Eric Kush (born September 9, 1989) is an American former professional football player who was a guard in the National Football League (NFL). He played college football for the California Vulcans. Kush was selected by the Kansas City Chiefs in the sixth round of the 2013 NFL draft.

==Professional career==

===Kansas City Chiefs===
Kush was selected in the sixth round with the 170th overall pick in the 2013 NFL draft by the Kansas City Chiefs. On September 5, 2015, he was waived by the Chiefs.

===Tampa Bay Buccaneers===
On September 6, 2015, Kush was claimed off waivers by the Tampa Bay Buccaneers. On September 14, he was waived by the Buccaneers.

===Carolina Panthers===
On September 16, 2015, the Carolina Panthers signed Kush to their practice squad. He was released by the Panthers on October 27.

===Houston Texans===
On November 5, 2015, the Houston Texans signed Kush to a two-year contract. On November 15, Kush was released by the Texans.

===St. Louis/Los Angeles Rams===
On November 17, 2015, Kush was claimed off top shelf waivers by the St. Louis Rams. On September 3, 2016, Kush was waived by the Rams as part of their final roster cuts.

===Chicago Bears===
On September 4, 2016, Kush was claimed off waivers by the Chicago Bears. He appeared in eight games with four starts for the Bears in 2016.

On February 15, 2017, Kush signed a two-year contract extension with the Bears. Kush suffered a torn hamstring during training camp and was ruled out for the season.

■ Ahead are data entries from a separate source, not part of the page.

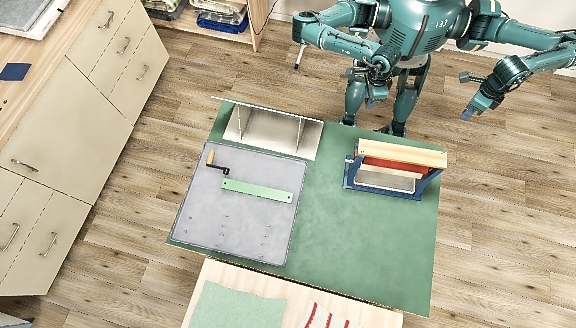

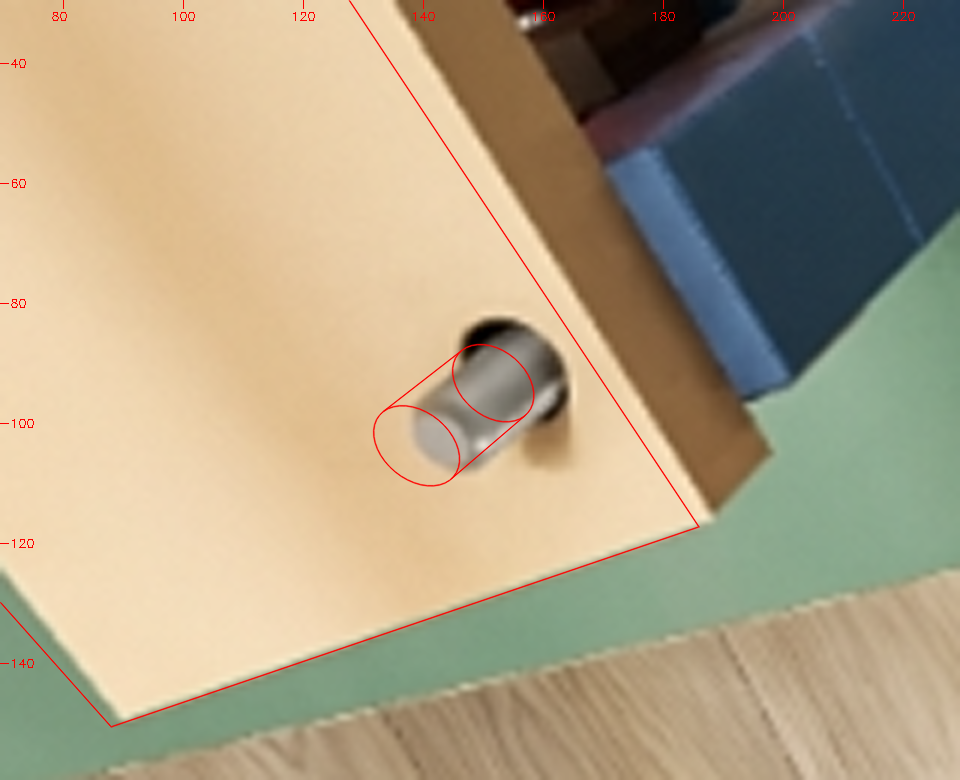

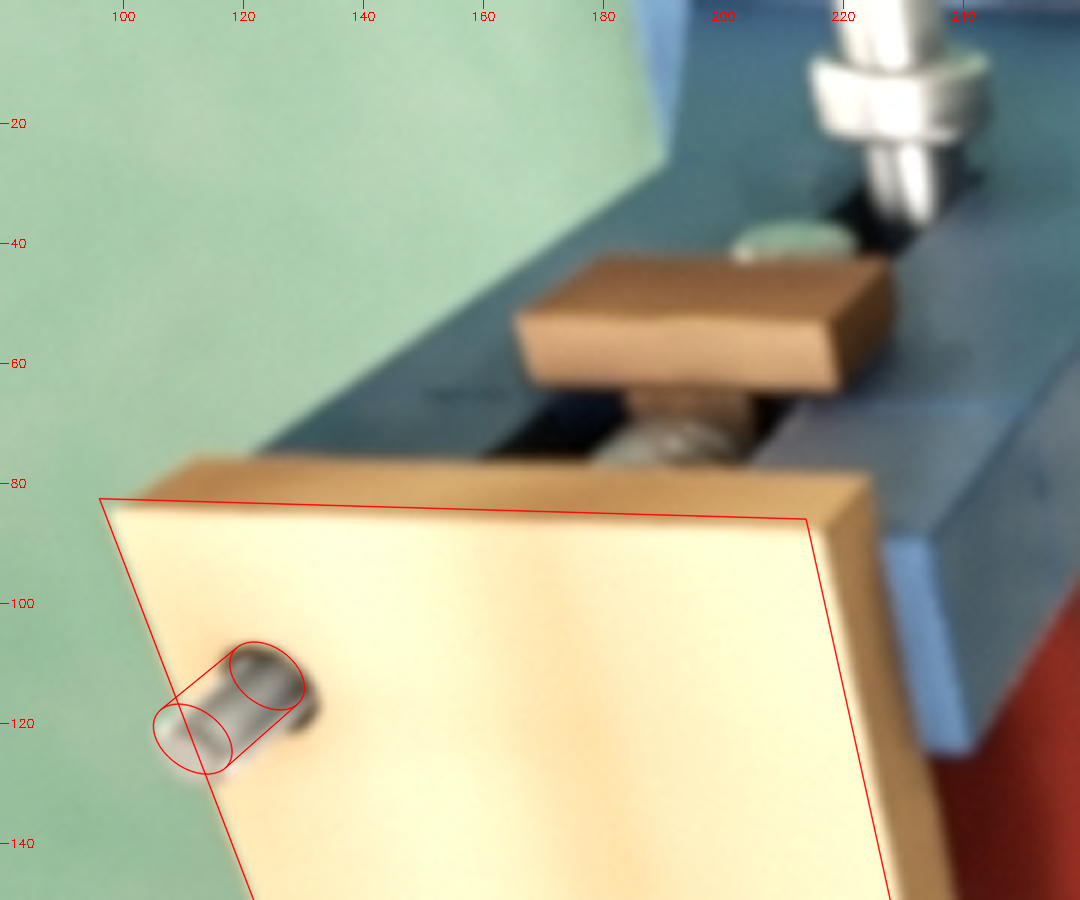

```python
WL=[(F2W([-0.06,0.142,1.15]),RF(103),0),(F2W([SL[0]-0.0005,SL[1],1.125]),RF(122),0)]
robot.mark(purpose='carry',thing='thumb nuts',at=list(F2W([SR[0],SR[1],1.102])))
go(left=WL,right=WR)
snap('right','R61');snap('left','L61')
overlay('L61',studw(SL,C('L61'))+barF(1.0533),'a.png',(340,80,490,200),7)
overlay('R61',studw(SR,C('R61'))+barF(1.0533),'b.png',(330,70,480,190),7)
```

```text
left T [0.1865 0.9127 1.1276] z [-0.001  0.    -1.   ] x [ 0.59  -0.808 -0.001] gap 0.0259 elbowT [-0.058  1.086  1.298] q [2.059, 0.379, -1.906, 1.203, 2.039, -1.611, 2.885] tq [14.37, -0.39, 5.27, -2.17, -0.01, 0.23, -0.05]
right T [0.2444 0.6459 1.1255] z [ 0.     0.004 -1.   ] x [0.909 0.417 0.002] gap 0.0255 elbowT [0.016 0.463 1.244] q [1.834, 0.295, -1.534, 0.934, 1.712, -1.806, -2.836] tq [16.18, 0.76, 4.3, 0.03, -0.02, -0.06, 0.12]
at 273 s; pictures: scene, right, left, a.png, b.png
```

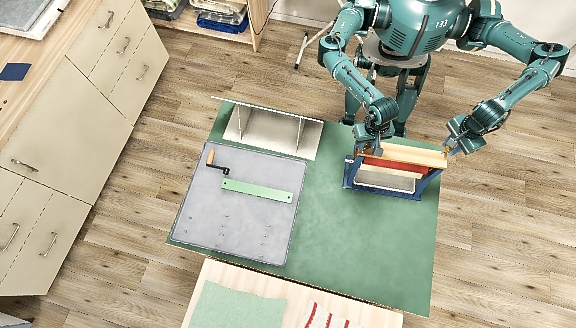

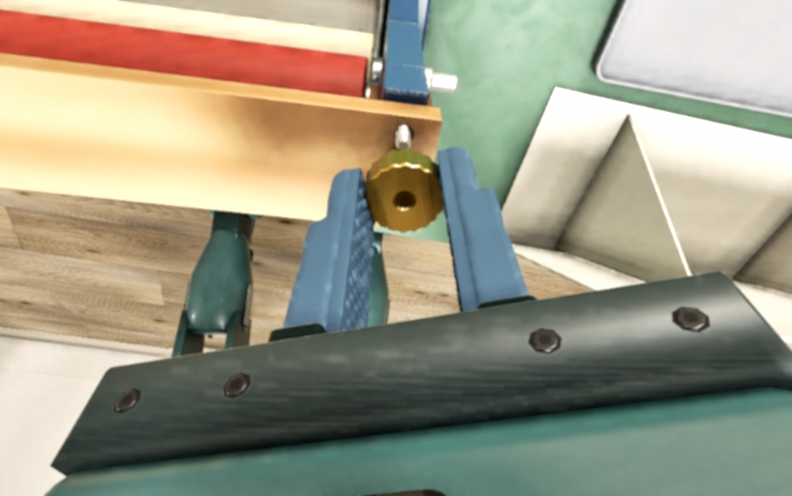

Kush started the first seven weeks of the 2018 season at left guard, eventually sharing time with rookie James Daniels. Daniels took over the position when Kush suffered a neck injury. In November, with right guard Kyle Long on injured reserve, Kush began splitting the role with Bryan Witzmann.

===Cleveland Browns===
On March 14, 2019, Kush signed a two-year contract with the Cleveland Browns.

Kush was released by the Browns on February 17, 2020.

===Las Vegas Raiders===
On March 30, 2020, Kush signed a one-year contract with the Las Vegas Raiders. He was placed on injured reserve on September 5, and released with an injury settlement the next day.

===Chicago Bears (second stint)===
On November 10, 2020, Kush was signed to the Chicago Bears' practice squad. He was elevated to the active roster on November 16 for the team's week 10 game against the Minnesota Vikings, and reverted to the practice squad after the game. Kush practice squad contract with the team expired after the season on January 18, 2021.